Sudah setengah jam ia mencoba menulis, tapi kertas HVS itu masih nyaris bersih. Hanya ada beberapa kata yang ditulisnya dengan tulisan ceker ayam dan penuh coretan disana-sini. Rokoknya masih terjepit di tangan kirinya, mengeluarkan asap berbentuk spiral ke udara. Tangan kanannya sibuk memainkan pulpen, membuat suara tuk-tuk-tuk yang cepat ketika ujung pulpen menyentuh permukaan meja. Matanya tampak fokus ke bingkai photo. Dua orang terbingkai disana. Satu perempuan dan satunya lagi laki-laki.

Yang perempuan sedang tersenyum dan mengacungkan kedua jari tangan kananya. Pundaknya dirangkul oleh laki-laki disebelahnya, tersenyum juga. Kedua orang itu memakai kalung liontin, yang ujungnya menyentuh tulisan ‘Cinta’ dan ‘Arjuna’ dibagian dada masing-masing, yang dicetak-sablon pada kaos yang mereka pakai.

Lama-lama tatapannya pada bingkai mengabur. Matanya mulai menerawang. Pikirannya sedang melayang ke suatu jaman.

***

Menurutku Paris merupakan kota romantis yang indah! Itu menurut buku yang aku baca. Katanya, disana banyak orang yang berjalan kaki, tidak seperti disini yang selalu berkendara dan sangat polutif !

Polutif ?

Iya, polutif . Maksudku, udaranya sangat dipenuhi oleh polusi... Memangnya istilahnya bukanpolutif yah ?

Entahlah. Aku baru dengar.

Aku juga. Hahaha.. Aku memang suka sok tau yah !

Hahahaaa..

Terus dari Paris aku bisa mengunjungi makam seniman dan ilmuwan terkenal, Mas Da Vinci. Aku dengar ia dikuburkan di sana. Siapa tau aku bisa dapat wangsit untuk menulis, meski sebenarnya dia seorang pelukis. Kau kan tahu kalau aku suka menulis. Tapi aku ga tahu makamnya yang mana. Apakah mereka menjual peta kota? Tapi aku juga ga bisa baca peta. Aku tergolong orang yang benar-benar buta-peta. Orang bilang, itu memang sudah tabiat perempuan. Hahaha.. Pokonya kalau aku kesana, kamu harus ikut bersamaku dan jadi guide, biar aku ga perlu nyasar . Aku kan orang yang selalu bingung arah. Aku….

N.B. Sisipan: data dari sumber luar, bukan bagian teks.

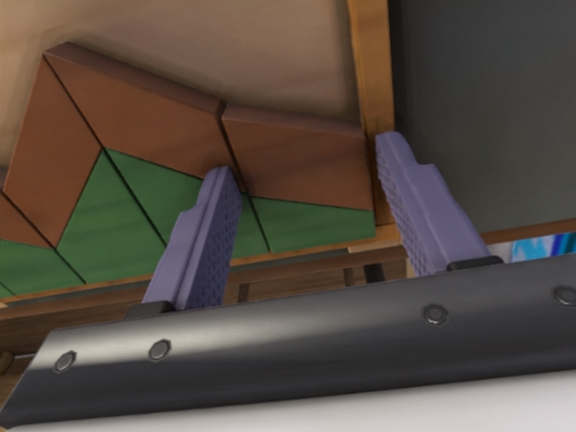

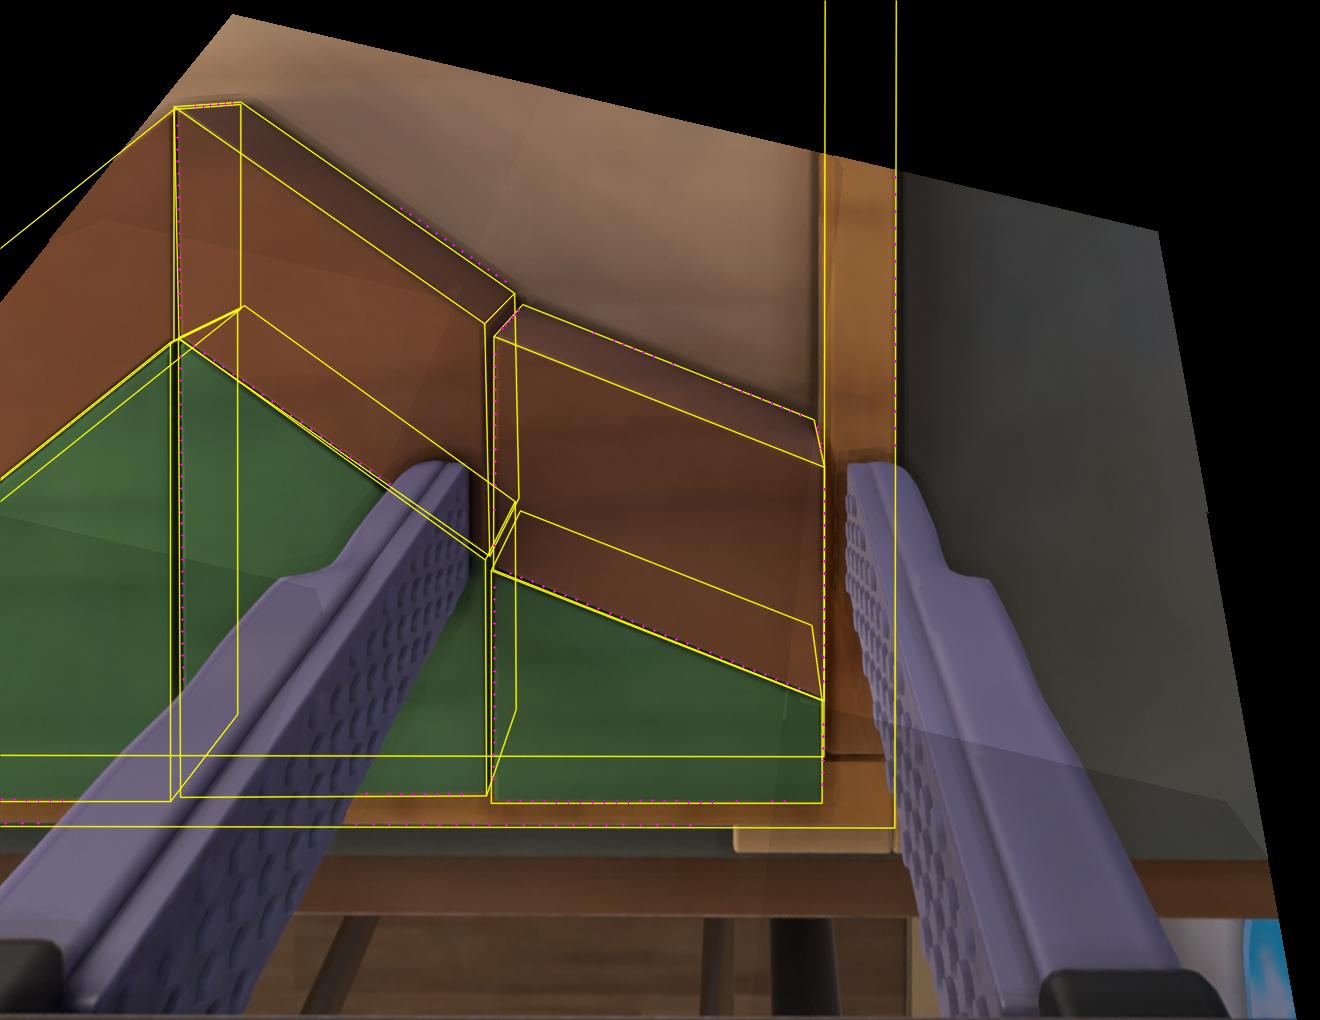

Kamu terus saja nyerocos tentang Paris. Geli sendiri ketika kamu menyebut namaMas Da Vinci. Dan ngomong-ngomong, kamu kan memang orang yang tak mengerti arah. Menunjuk Utara pun kamu selalu salah. Aah.. aku jadi ingat, itukan tebak-tebakan favoritku. Biasanya kamu selalu kalah dan aku akan memintamu untuk mentraktirku makan bakso Malang. Tapi kalau kamu tetap nekat mau pergi kesana, yaaa.. terserahlah .

***

Setelah lewat satu jam ia telah berhenti menulis. Menegakkan punggunya, dan meregangkan jari-jarinya—rokoknya sudah lama mati tergeletak di asbak. Lalu ia mengambil surat dan mulai membaca:


Halo Cinta,

Bagaimana kabarmu hari ini? Semoga kamu senantiasa sehat dan bahagia disana. Akupun baik-baik saja, jadi kau tak perlu mengkhawatirkanku. Aku hanya sedikit rindu padamu. Maksudku, sedikit lebih banyak dari rasa rindumu padaku.

Aaahh.. Mungkin bagimu ini terdengar basi, atau kamu menganggap aku terlalu berbasa-basi dengan menyanyakan pertanyaan standar tentang kabar. Tapi aku memang tidak tahu bagaimana memulai kalimat pembuka yang baik. Karena seperti yang kamu tahu, aku bukanlah tipe laki-laki yang pandai berpujangga. Untuk menulis satu kalimat panjang pun susahnya minta ampun. Kalau kamu ada disini, kamu bisa melihat tetes-tetes peluh yang membanjiri dahiku dan terus mengalir hingga ke pipi meski sekarang udaranya sedang dingin. Tapi sayangnya kamu tidak disini, untuk itulah aku menulis surat padamu. Aku ingin menjelaskan tentang hal yang seharusnya waktu itu aku jelaskan.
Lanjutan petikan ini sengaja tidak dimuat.